Por Melissa Silsame
Este ano a curadoria do quinto Cachoeira Doc resolveu buscar do outro lado do mundo um grande nome do gênero documentário. Diretamente da China, a mostra especial Jia Zhangke trouxe para Cachoeira a oportunidade de conhecer um pouco da obra desse cineasta. Uma experiência singular nos privilegiando com filmes difíceis de serem encontrados.
Os dois primeiros filmes exibidos na mostra foram Dong (Dong,2006) e Inútil (Wuyong/ Useless, 2007), respectivamente nos dias 4 e 5 de setembro. Assistindo aos dois, já é possível se familiarizar e identificar as características que marcam o conjunto da obra do diretor ao longo dos anos.
Em Dong acompanhamos Liu Xiaodong, um pintor amigo do diretor por um trajeto que vai da região de Três Gargantas, na China, até a Tailândia. Nesse percurso passam por uma cidade em meio a ruínas, restos de um lugar que já foi habitado, mas evacuado pela construção de uma usina. Liu pinta os corpos dos operários locais em meio a paisagem rodeada pelo rio e pelas montanhas.
Na segunda parte do filme, onde acompanhamos Liu na Tailândia, ele pinta os corpos das moças da região. O cenário diferente do anterior, longe da neblina e das montanhas.
Poderia descrevê-lo como um filme que pouco fala, exceto pelo pintor, deixando que o cenário e seus personagens construam o diálogo através das imagens. As belas paisagens da China e Tailândia retratadas através de travellings, marcam o cinema de Jia.
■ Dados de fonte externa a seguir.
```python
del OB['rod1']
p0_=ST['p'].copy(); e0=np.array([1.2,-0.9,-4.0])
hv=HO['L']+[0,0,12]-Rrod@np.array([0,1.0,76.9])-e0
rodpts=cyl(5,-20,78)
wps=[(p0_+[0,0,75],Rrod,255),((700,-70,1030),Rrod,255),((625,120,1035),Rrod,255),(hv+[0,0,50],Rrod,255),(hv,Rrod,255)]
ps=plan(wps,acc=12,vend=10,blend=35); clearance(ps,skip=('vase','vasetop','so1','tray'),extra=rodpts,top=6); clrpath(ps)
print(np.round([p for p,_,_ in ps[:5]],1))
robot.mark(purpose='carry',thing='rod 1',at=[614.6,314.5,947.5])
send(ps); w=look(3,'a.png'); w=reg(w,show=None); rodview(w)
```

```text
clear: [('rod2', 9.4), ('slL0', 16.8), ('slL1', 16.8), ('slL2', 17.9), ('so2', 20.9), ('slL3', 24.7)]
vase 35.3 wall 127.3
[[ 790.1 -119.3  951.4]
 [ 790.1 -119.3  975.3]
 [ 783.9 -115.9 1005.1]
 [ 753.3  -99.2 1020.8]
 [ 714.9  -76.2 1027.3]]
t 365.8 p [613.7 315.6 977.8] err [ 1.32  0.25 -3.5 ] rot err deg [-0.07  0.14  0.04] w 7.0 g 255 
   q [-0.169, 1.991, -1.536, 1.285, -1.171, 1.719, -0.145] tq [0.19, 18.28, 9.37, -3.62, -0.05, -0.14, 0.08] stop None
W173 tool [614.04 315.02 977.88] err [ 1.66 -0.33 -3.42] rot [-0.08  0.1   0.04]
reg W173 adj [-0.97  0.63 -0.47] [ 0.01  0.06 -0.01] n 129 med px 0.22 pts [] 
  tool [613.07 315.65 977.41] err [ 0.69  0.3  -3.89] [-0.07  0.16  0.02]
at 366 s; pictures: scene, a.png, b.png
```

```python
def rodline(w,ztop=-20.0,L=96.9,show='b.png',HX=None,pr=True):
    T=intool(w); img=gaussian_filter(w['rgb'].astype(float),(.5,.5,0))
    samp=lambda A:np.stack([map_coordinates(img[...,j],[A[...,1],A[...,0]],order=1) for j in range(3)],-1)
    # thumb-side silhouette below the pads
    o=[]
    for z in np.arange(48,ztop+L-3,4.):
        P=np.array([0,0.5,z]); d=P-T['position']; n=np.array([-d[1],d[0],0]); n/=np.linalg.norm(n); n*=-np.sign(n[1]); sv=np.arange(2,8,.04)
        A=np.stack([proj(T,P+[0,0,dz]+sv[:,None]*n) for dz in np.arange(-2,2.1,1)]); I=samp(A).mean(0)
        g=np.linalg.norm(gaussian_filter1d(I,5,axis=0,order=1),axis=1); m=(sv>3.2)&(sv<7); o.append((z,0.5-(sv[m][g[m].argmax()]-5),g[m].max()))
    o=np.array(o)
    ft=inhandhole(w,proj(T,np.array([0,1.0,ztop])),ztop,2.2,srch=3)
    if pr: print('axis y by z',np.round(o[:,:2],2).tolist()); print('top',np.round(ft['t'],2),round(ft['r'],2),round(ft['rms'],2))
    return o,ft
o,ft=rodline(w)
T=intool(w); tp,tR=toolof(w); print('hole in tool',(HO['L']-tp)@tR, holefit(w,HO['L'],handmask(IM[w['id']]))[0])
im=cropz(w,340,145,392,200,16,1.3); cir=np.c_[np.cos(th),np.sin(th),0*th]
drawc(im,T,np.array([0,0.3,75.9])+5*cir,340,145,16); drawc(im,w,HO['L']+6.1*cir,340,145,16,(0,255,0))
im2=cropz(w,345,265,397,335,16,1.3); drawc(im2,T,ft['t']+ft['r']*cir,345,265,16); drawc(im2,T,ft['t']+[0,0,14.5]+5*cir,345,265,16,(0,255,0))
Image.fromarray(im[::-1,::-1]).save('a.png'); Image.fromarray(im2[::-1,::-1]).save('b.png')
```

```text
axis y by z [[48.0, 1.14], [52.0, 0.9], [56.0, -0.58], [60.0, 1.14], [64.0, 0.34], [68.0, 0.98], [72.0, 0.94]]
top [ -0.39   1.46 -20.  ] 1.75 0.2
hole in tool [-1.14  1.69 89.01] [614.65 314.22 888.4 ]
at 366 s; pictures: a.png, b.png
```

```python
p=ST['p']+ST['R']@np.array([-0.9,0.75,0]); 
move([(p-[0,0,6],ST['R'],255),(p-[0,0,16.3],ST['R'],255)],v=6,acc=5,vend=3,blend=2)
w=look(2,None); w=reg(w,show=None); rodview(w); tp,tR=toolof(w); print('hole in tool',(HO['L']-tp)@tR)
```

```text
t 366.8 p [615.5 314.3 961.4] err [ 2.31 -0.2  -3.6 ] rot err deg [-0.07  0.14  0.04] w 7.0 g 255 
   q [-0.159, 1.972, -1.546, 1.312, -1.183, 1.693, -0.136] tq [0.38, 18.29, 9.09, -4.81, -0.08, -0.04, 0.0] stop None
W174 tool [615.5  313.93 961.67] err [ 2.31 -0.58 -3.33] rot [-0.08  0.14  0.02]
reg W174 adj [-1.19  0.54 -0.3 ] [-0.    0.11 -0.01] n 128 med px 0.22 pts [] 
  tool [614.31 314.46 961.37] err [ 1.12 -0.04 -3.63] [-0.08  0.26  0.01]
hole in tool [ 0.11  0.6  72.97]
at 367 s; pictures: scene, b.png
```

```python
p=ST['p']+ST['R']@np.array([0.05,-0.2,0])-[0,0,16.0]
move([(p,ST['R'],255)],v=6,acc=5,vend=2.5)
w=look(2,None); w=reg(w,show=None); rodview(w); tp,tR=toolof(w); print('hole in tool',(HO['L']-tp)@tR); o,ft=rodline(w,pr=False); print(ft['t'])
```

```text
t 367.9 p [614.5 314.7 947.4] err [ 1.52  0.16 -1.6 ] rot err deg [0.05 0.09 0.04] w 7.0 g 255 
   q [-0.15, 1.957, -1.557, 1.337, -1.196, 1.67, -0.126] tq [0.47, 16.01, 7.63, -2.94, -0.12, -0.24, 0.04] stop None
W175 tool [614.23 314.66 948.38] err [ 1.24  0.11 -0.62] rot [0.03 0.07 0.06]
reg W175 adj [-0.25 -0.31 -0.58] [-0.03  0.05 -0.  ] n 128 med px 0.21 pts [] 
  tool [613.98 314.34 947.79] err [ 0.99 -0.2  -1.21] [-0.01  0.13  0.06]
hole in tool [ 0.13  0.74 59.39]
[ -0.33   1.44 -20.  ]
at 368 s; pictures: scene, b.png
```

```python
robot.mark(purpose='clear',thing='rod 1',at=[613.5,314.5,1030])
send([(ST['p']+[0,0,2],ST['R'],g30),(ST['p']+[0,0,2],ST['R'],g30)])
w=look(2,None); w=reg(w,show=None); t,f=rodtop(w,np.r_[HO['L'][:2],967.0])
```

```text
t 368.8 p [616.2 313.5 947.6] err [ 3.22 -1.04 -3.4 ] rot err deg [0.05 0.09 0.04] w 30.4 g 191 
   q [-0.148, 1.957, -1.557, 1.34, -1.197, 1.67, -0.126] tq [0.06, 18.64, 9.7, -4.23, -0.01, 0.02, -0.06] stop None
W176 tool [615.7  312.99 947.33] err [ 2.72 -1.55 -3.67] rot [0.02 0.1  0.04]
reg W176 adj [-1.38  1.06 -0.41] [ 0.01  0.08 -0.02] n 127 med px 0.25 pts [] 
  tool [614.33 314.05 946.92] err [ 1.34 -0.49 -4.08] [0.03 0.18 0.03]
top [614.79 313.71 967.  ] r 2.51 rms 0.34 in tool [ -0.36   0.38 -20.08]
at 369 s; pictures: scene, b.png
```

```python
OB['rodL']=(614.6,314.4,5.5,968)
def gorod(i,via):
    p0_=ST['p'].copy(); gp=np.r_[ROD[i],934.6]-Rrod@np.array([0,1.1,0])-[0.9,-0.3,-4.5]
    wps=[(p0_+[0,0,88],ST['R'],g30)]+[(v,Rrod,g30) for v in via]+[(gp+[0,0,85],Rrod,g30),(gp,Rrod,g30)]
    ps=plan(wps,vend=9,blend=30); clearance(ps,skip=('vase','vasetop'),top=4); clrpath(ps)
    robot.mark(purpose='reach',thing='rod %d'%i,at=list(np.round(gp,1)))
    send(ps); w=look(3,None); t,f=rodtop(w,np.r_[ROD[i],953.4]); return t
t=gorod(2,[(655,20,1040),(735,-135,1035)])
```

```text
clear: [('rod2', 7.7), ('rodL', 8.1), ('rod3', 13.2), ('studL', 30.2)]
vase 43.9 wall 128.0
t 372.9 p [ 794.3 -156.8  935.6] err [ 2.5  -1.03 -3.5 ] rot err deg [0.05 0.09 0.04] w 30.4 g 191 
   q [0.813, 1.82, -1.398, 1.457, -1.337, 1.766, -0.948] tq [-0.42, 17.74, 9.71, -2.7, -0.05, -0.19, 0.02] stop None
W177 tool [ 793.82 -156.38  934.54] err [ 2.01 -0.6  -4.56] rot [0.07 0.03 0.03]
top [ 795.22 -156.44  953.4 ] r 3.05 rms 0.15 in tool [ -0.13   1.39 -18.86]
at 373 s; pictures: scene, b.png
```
O pintor conversa com uma câmera observadora, que não interage com o ambiente ao seu redor, tomando uma posição de mediadora entre o pintor, sua arte e o ambiente. É quase um convite para acompanhá-lo em sua viagem.
Dong é uma crônica não só da vida de Liu, mas também dos espaços por onde passou, mostrando realidades diferentes, porém unidas pela obra do pintor. Com planos longos e contemplativos que nos inserem sem pressa naquela realidade. Talvez uma forma chinesa de se fazer documentário, ou somente a forma de Jia retratar seu mundo.
Já em Inútil, o contraste dos corpos dá lugar ao contraste das roupas. Mais precisamente ao seu meio de produção. Assim, circulamos em três ambientes, passando por uma fábrica onde os trabalhadores costuram até a exaustão, o ateliê de uma estilista que produz peças que mantem a essência da natureza, enterrando-as, concluindo com pequenos alfaiates e costureiras do interior que levam adiante modos de produção artesanais.
A memória como viagem ao passado está contida nas roupas. Todos estes pontos extremos de confecção de um mesmo produto destacam a oposição entre a China que vive a industrialização e àquela presa a processos de produção mais tradicionais, revelando as resistências e contradições gerados pela inserção do país numa economia moderna.
O filme é embalado por um canto melancólico, que dá uma feitio ficcional as cenas realizadas durante o trabalho na fábrica e nos demais lugares . Pode até ser que seja esse o intuito. Todos os personagens trazem sua verdade recortada de maneira que caiba no universo de Inútil, onde a efemeridade se contrapõe a longa duração.
Ambos os filmes são apenas uma amostra do grande universo criado por Jia Zhangke, mostrando as facetas da China que são desconhecidas pela maioria dos países ocidentais. Por ora se perdendo no passado e refletindo sobre o que se passou e o que ocorre no presente, esse recorte de seu país preservado em seus filmes, tem muito a nos ensinar sobre uma forma contemplativa de se documentar o mundo.
Melissa Silsame é aluna do curso de cinema e audiovisual da UFRB, bolsista PROPPAE e redatora da revista Cinecachoeira.